Mon, October 6, 2025
Gemini Trifecta: Prompt Injection Exposes New Attack Surface
🔒 Researchers at Tenable disclosed three distinct vulnerabilities in Gemini's Cloud Assist, Search personalization, and Browsing Tool. The flaws let attackers inject prompts via logs (for example by manipulating the HTTP User-Agent), poison search context through scripted history entries, and exfiltrate data by causing the Browser Tool to send sensitive content to an attacker-controlled server.
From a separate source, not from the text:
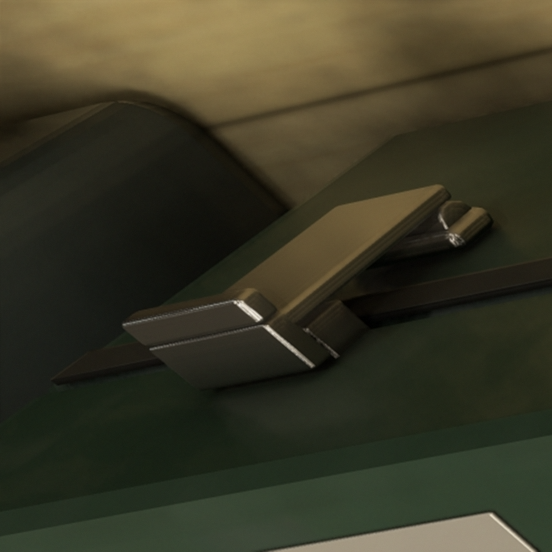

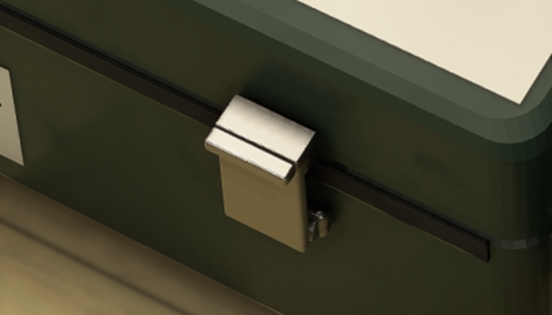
Google has patched the issues, but Tenable and others warn this highlights the risks of granting agents too much autonomy without runtime guardrails.
Mon, October 6, 2025
XWorm Backdoor Returns with Ransomware and 35+ Plugins
🛡️ New variants of the XWorm backdoor (6.0, 6.4, 6.5) are being distributed via phishing campaigns after the original author, XCoder, abandoned the project. Multiple operators have adopted these builds, which now support more than 35 plugins enabling data theft, remote control, and a ransomware module that encrypts user files and drops HTML ransom notes. Trellix observed diverse droppers and recommends layered defenses including EDR, email/web protections, and network monitoring.